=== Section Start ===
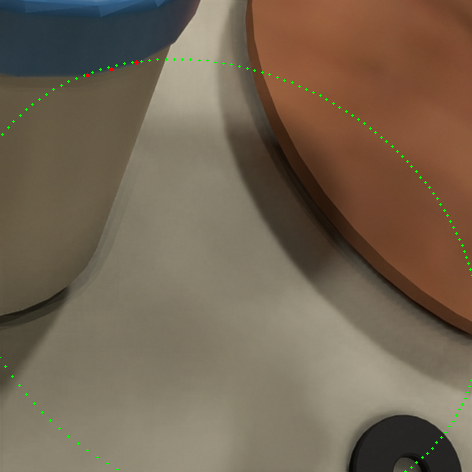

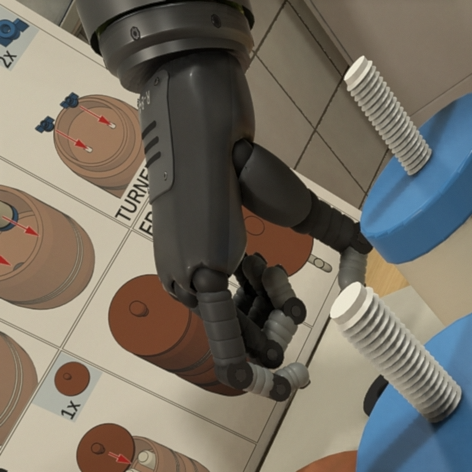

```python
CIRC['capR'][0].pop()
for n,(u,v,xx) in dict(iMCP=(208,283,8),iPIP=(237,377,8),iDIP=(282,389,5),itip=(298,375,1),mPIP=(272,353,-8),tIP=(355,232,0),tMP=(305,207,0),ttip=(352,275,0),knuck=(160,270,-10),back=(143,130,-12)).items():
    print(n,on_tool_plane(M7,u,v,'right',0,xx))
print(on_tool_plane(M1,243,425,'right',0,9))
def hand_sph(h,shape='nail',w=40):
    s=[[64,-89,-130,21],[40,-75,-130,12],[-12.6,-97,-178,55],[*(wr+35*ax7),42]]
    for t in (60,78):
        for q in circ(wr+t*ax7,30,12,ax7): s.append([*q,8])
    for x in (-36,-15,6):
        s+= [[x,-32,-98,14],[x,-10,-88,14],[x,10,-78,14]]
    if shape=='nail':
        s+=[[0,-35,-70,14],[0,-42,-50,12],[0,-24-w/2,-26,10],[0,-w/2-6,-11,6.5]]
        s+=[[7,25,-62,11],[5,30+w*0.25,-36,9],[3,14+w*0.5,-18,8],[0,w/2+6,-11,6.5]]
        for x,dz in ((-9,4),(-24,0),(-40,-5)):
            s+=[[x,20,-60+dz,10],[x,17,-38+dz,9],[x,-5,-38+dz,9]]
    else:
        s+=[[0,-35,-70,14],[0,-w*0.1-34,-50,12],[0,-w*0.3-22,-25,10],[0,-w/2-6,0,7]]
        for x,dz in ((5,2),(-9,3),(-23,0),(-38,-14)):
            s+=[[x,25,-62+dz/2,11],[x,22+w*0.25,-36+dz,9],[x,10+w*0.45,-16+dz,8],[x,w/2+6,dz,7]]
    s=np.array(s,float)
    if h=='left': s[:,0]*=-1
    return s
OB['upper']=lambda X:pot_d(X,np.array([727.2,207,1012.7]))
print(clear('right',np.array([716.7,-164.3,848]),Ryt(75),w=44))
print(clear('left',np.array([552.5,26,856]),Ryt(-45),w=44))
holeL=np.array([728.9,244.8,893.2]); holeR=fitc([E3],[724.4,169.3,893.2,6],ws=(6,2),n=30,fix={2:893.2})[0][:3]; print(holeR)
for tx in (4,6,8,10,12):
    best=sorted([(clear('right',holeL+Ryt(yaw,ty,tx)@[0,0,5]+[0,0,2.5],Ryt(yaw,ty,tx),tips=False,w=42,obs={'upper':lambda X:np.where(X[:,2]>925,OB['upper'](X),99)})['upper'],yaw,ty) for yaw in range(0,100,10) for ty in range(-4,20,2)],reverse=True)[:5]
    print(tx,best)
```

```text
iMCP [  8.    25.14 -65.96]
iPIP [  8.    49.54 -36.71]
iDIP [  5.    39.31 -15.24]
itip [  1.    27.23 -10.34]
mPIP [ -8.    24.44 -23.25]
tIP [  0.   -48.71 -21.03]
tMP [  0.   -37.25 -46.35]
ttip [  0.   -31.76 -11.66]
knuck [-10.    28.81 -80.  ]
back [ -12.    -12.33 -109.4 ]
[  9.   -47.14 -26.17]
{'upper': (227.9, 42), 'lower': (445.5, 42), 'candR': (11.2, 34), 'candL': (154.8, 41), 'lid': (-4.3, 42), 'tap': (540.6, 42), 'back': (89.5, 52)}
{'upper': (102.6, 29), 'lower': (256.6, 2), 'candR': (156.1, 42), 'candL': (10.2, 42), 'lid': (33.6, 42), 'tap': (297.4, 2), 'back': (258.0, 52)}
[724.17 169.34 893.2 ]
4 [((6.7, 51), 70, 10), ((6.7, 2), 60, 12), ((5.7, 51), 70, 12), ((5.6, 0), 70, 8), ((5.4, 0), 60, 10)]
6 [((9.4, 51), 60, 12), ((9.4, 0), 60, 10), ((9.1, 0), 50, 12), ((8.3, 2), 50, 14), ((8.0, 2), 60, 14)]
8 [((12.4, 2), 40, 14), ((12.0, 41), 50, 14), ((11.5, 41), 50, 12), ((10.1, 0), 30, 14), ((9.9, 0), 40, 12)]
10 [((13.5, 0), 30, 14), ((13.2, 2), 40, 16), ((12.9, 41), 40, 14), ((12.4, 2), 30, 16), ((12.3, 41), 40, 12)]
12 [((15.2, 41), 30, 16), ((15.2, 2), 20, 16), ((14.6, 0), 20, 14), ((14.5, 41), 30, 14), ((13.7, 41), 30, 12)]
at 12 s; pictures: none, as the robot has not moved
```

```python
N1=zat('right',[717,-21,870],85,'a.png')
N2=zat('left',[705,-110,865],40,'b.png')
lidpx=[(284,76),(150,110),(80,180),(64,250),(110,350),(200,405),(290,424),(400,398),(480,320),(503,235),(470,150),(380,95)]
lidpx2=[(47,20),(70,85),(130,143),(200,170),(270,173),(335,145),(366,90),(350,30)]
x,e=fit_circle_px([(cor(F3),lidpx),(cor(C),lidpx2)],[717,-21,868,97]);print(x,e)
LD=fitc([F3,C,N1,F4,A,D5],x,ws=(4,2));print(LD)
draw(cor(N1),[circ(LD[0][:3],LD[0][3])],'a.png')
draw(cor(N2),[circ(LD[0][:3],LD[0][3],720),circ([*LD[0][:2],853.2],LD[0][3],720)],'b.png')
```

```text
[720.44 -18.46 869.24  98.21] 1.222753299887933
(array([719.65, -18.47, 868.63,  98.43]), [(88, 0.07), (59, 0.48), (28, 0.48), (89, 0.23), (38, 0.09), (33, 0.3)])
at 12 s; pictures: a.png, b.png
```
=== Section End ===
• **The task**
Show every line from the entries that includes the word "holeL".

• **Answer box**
holeL=np.array([728.9,244.8,893.2]); holeR=fitc([E3],[724.4,169.3,893.2,6],ws=(6,2),n=30,fix={2:893.2})[0][:3]; print(holeR)
    best=sorted([(clear('right',holeL+Ryt(yaw,ty,tx)@[0,0,5]+[0,0,2.5],Ryt(yaw,ty,tx),tips=False,w=42,obs={'upper':lambda X:np.where(X[:,2]>925,OB['upper'](X),99)})['upper'],yaw,ty) for yaw in range(0,100,10) for ty in range(-4,20,2)],reverse=True)[:5]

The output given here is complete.